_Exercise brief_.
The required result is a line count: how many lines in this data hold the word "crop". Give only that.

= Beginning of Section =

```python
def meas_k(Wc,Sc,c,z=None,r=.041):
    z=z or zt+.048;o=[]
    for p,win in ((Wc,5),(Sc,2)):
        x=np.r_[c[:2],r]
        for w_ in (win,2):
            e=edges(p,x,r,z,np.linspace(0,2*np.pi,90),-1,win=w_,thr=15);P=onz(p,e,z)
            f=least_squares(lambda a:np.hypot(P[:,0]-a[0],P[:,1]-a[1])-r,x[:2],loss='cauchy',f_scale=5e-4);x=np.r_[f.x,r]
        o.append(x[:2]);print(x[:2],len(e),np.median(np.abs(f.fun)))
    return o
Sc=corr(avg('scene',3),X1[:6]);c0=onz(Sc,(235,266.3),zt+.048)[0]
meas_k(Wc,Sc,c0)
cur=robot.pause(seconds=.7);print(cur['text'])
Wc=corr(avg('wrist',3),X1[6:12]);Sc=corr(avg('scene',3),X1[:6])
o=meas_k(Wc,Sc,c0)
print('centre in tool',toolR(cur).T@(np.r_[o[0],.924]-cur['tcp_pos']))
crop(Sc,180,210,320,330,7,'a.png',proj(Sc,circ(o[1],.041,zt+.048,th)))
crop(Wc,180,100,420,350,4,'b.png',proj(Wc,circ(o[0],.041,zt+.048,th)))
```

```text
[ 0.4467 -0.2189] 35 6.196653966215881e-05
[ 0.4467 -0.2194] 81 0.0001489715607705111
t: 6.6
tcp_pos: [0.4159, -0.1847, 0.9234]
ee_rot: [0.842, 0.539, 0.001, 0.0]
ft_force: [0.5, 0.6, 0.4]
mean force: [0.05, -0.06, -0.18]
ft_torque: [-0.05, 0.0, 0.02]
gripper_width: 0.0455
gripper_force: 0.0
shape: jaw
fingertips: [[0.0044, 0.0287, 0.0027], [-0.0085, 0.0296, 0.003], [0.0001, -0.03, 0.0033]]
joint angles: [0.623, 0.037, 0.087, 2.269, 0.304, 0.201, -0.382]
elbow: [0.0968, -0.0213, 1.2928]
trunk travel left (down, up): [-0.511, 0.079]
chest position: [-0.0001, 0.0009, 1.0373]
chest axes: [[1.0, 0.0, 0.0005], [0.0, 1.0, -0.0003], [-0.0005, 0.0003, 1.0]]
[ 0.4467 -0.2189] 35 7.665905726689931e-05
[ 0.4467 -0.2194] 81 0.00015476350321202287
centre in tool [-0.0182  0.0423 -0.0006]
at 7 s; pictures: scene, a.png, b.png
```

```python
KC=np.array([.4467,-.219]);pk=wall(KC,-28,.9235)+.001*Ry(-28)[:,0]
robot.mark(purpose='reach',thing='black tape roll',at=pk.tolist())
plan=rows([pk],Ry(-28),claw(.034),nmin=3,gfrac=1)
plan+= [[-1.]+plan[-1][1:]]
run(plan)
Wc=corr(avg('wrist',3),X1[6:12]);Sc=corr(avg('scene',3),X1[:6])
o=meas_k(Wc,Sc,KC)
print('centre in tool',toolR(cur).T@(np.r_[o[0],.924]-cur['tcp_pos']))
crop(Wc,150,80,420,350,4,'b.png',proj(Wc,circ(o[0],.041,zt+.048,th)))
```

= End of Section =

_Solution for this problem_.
3